Our Right to Basic Public Health Amenities

December 16, 2022

Perspectives in Primary Care (formally the Primary Care Review) features perspectives from practitioners and students representing organizations, practices, and institutions across the country and around the world. All opinions expressed in this article are owned by the author(s).

I was born and raised in Mebane—a small town in North Carolina that is now primarily white with a large percentage of Black, Indigenous, and Latinx individuals today. My childhood was spent between my father, Jesse’s, side of the family in the West End Community of Mebane and the Hawfields community of dairy farms where most of my mother, Mary’s, side of the family lived. My father worked on dairy farms after his left arm was cut off in a Mebane sawmill accident, while my mother worked in textile mills that caused carpal tunnel syndrome and mini-strokes. Outhouse toilets were the norm during our early years.

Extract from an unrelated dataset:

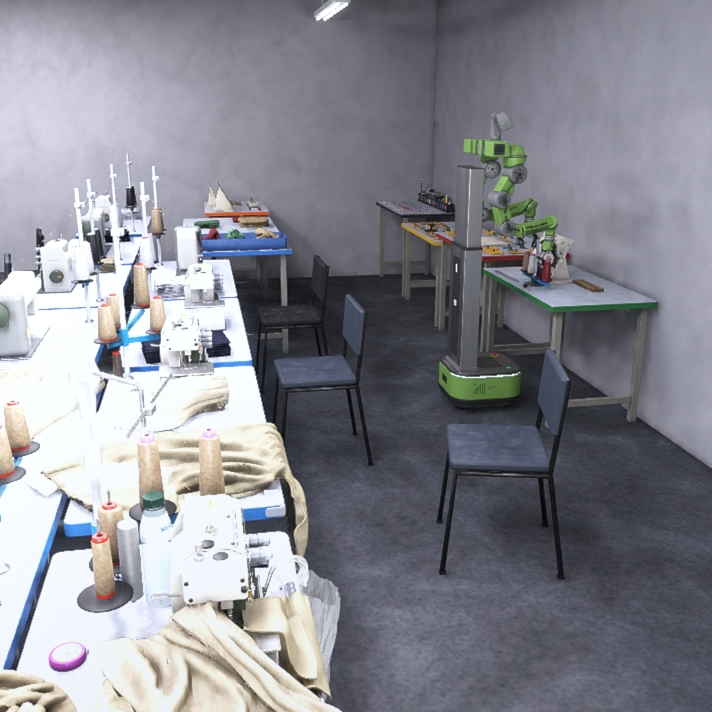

I attended Mebane’s segregated West End Elementary School from 1956 to 1964 with Black, Indigenous, and mixed-race students. From 1964 to 1968, I attended the newly constructed, segregated Center High School in Graham, North Carolina, where a Confederate monument stood in front of the county courthouse. I met my wife Brenda Crosby (from Philadelphia) while in undergraduate school at Shaw University in Raleigh, North Carolina. We were then both recruited on full scholarships to help integrate the graduate school program at Bowling Green State University in Ohio.

In 1987, we returned to Mebane to raise our three sons. I worked as a certified insurance broker, selling health and life insurance to Black and Brown folks in Mebane, while Brenda taught elementary children with disabilities in Orange County, North Carolina. As a boy who grew up in the Mebane area and now as a busy insurance broker, many Mebane residents would approach me with issues, like “My yard is underwater from a recent rainstorm, and now there’s sewage backing up on my lawn from a failed septic tank.”

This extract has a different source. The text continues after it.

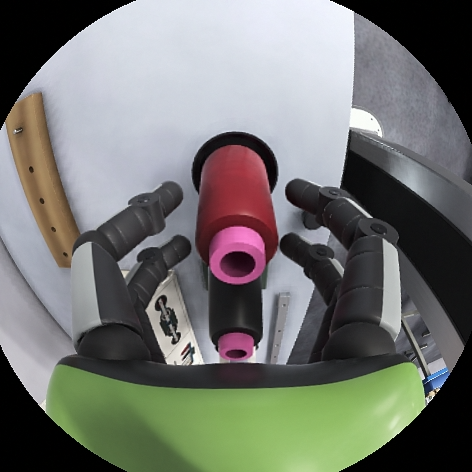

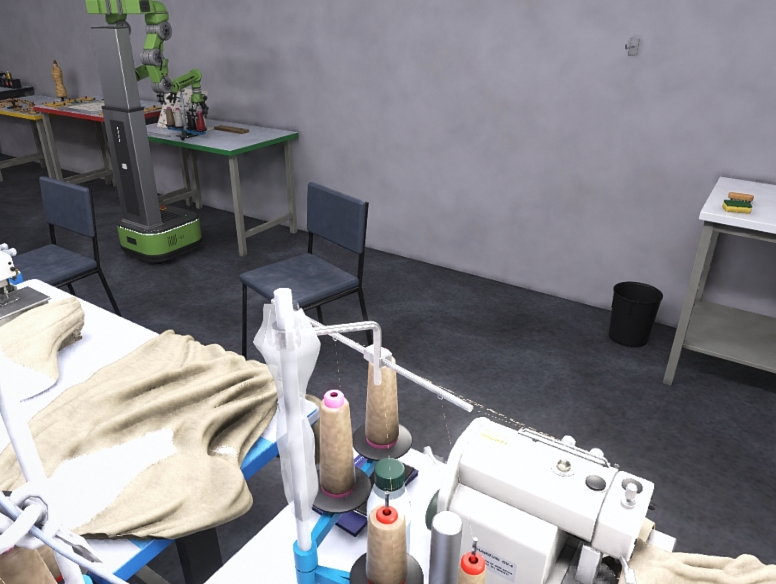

And other times, questions like, “My road has never been paved, and we have dust and stormwater problems with no ditches. Can you help to get our roads paved?” At the time, Brenda and I served as the primary caretakers for both sets of our parents, while also raising our three sons… we weren’t looking for additional responsibilities. Yet, folks were asking, “Can you help solve some of this stuff?”

The elderly individuals in Mebane said to me, “We’ve been living like this for way too long. The city doesn’t listen to us.” As a child, I saw these conditions as a way of life. But as an adult, I looked at it with a different eye. So finally, I said YES. It’s with that that my wife Brenda, cousin Marilyn Holt-Snipes, neighbors, and I co-founded the West End Revitalization Association (WERA) in 1994. To understand the systemic racism that WERA continues to fight against in Mebane today, it’s important to consider our history [the following is reprinted from the WERA website with our permission]:

In 1870, during the aftermath of the Civil War, a man named Wyatt Outlaw became the first Black appointed official in Alamance County. He was appointed by Governor William W. Holden who was also born in Alamance. Unfortunately, his tenure as an appointed official was short because on the night of February 26, 1870, a local chapter of the Ku Klux Klan lynched Outlaw. Outlaw’s murder and other high-profile lynchings motivated Governor Holden to form a small army. The army was led by a former Union Army colonel named George Washington Kirk. This conflict has been historically referred to as “The Kirk-Holden War.” Skirmishes ensued in nearby Caswell and Chatham Counties, and eventually white outrage reached such a fever pitch that Governor Holden was impeached and forced out of office. He remains the only state governor in American history to be successfully impeached and removed from office. The legacy of these events can still be felt in Alamance County today since a Confederate monument stands in front of the county courthouse in Graham, watching over all those who walk up the courthouse steps.

  Confederate monument
The Graham Courthouse Confederate monument was erected in 1914 and is a symbol of white supremacy and terror. The $32,000 fence surrounding the monument was erected in 2020 after a wave of anti-monument protests. The fence serves to prolong this monument’s hateful legacy.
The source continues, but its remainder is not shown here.